One day, I took Henry to one of his appointments (he’d been in therapy for almost two years at this point) and he wanted me to be in the session with him. I went in with him and the doctor took it as sign that something was wrong between Henry and me. He asked Henry why he had asked me into the session and if Henry was angry with me. I had a sudden flash of rage and of insight. With this man I was always going to be blamed for Henry’s problems – real or perceived. I realized Henry would only be done with therapy when I said he was done with therapy. We left the office and I never brought him back. It was raining that day and we ran down the sidewalk to my car hand-in-hand. It felt very cinematic and kind of romantic – like I was busting Henry out of the nut house – like One Flew Over the Cuckoo’s Nest. My husband and I went back for a final meeting with the therapist where I was berated for my behavior and my lack of dedication to the “process.” The doctor accused me of being unable to accept help. I did want help.
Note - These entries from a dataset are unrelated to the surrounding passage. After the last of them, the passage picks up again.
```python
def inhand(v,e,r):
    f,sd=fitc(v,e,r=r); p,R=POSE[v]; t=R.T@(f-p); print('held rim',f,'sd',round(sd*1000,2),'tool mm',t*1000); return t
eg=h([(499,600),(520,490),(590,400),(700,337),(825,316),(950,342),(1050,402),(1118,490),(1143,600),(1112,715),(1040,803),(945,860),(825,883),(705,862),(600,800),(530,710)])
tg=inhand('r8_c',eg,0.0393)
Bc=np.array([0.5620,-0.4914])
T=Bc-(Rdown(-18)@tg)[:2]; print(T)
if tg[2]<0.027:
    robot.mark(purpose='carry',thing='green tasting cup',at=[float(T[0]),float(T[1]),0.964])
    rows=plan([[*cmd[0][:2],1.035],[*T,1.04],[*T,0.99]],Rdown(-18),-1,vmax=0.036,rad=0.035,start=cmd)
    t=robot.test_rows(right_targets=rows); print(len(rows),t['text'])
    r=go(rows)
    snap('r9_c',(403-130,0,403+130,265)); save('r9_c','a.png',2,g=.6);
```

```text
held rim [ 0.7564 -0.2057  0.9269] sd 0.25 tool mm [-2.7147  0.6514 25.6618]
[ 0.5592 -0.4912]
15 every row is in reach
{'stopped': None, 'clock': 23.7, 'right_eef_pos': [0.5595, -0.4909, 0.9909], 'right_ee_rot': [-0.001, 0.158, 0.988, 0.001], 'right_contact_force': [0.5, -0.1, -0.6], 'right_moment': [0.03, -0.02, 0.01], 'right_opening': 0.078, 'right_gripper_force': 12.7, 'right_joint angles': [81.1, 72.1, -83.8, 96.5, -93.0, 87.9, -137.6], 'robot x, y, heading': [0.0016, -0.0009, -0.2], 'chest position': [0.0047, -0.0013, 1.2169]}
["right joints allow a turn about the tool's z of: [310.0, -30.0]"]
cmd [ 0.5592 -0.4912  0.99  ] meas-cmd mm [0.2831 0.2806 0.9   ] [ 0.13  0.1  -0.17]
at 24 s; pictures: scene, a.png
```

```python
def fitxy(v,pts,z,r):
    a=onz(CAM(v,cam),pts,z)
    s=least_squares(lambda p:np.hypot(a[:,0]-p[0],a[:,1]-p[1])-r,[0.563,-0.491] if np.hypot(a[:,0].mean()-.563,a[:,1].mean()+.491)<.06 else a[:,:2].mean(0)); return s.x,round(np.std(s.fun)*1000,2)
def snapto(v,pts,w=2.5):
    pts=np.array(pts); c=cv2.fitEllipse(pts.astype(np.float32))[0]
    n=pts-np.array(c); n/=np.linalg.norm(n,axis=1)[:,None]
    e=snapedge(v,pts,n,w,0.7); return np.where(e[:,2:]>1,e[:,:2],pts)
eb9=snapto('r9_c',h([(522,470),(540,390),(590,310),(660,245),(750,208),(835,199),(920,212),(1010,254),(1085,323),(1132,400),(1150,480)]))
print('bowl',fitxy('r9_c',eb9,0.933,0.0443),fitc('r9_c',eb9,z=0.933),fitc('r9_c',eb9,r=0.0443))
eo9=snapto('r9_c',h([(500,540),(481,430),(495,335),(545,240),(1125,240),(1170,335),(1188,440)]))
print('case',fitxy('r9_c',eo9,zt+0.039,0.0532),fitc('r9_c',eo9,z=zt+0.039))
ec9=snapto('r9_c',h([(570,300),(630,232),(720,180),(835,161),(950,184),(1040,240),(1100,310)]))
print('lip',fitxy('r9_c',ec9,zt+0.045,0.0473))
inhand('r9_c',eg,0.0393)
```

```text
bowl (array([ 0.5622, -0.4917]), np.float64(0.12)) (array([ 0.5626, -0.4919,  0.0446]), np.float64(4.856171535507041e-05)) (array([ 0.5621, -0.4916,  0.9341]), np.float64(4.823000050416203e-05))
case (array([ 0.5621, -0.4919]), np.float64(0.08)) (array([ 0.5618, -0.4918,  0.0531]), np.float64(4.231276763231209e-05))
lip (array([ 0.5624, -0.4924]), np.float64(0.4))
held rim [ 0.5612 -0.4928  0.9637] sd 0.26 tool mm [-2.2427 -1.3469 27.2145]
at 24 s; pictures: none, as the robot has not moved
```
I wanted help getting the boys dressed in the morning and out the door. I wanted help cleaning orange juice from the kitchen floor. I wanted Jo Frost, Supernanny, to come to my house, verbally slap me around a little, then hug me in her big, warm bosom and make charts for my family. I wanted a village.
I was recently in an airport waiting for a flight (blissfully without my children). It was late at night and there was a mother of three little girls at the same gate. Her youngest child, who was about two, was determined to walk behind the flight attendants’ desk and the mother was trying to keep her away. The child, who obviou sly just needed to be in bed, was screaming. The two older daughters tried to comfort and distract the little one by dancing with her, but they only made it worse. I saw wild desperation in the mother’s eyes. An older woman sitting next to me leaned over and said, “I feel so sorry for that woman. But I have three grown children of my own. I paid my dues.” Sounds mean, but trust me, it wasn’t. There was nothing but understanding in her voice. Something about the woman’s statement reassured me. Raising kids is difficult for everyone, and it’s not possible to do it perfectly, or perfectly sanely. You have to pay your dues.
Henry is six now and doing really well. He’s incredibly loving, super smart, and a total happy ass most of the time. He’s also intense, prone to fits of pique and has a dangerously low level of frustration tolerance. He shattered the glass on our plasma TV by throwing the remote at it.
Joe is now four, is adorable, and loves the F word. I continue to pay my dues.